Hammerson has a unique portfolio and a clear strategy to deliver significant future value creation

The management team of Hammerson has created an exceptional portfolio of leading European retail
destinations. Driven by a strategy to benefit from the rapidly evolving polarisation in retail markets, the portfolio
is focused predominantly on leading assets in growing consumer markets and attractive catchments; creating
differentiated destinations; and promoting financial efficiency and partnerships.

The Hammerson Board believes that its unique portfolio, at the prevailing share price, is very significantly
undervalued, and would in particular note that it:
    -   has a very high portfolio concentration of "A" grade shopping centres compared to other European
        retail REITs1, including flagship assets such as the Bullring, Birmingham; Dundrum Town Centre, Dublin;
        and Les Terrasses du Port, Marseille;
    -   includes a one-of-a-kind portfolio of European Premium Outlets led by a 50% stake in Bicester Village,
        and is the only European listed real estate company which provides meaningful strategic exposure to
        this high growth sector;
    -   has an enviable development pipeline of retail and leisure destinations in major European cities,
        including Brent Cross and Croydon, London; Dublin Central Development and the extension of Italie
        Deux, Paris; and
    -   has an exceptional long term track record of delivery, generating high-single digit growth over the last
        five years in earnings (CAGR: +8.3%2), dividends (CAGR: +7.6%3) and EPRA NAV per share (CAGR:
        +7.4%4) since 2012 (when Hammerson became solely focused on retail).
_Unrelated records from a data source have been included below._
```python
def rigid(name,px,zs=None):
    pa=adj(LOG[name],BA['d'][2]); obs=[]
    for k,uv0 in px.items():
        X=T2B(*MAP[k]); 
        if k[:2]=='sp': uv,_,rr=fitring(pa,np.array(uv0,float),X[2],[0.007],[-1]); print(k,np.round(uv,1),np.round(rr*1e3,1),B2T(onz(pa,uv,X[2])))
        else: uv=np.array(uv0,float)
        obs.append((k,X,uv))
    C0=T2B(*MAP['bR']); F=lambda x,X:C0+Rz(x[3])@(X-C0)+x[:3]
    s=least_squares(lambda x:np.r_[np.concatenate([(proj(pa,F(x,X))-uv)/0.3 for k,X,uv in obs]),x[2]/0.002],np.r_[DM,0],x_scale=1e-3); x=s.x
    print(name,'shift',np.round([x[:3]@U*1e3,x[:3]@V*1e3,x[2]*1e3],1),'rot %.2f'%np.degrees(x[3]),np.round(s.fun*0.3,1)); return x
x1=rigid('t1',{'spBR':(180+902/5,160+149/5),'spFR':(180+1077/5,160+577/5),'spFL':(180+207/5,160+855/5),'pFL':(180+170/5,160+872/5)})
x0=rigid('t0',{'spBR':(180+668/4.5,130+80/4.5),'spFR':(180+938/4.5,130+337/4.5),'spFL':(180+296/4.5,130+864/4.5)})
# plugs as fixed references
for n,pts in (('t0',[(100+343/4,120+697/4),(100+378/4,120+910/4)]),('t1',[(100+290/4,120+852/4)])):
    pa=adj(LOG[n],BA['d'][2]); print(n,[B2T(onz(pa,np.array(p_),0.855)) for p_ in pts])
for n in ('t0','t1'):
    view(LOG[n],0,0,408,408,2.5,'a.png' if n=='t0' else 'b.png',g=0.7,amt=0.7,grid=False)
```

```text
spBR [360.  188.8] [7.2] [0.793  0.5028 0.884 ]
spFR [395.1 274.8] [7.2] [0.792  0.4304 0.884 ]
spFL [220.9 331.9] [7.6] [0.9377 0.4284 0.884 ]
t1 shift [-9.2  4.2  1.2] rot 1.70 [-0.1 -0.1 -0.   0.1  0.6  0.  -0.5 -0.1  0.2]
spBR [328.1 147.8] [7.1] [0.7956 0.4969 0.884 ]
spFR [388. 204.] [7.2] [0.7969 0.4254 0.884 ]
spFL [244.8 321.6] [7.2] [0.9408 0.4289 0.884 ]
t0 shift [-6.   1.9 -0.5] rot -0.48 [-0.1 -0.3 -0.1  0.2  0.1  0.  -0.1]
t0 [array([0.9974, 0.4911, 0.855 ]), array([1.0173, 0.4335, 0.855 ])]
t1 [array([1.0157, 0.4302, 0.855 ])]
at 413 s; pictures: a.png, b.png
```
Hammerson has opportunities to drive significant future value creation through:
   - the incremental optimisation of its portfolio through Hammerson’s leading asset management
      expertise;
   - focused investment to extend and further enhance existing leading assets, such as the onsite extension
      at Les 3 Fontaines, Cergy, Paris (7% yield on cost5);
   - employing Hammerson’s exceptional development skills and long established reputation to deliver its
      highly compelling prized city development projects; and
   - extensions of, and incremental capital investment into, the Premium Outlets platform.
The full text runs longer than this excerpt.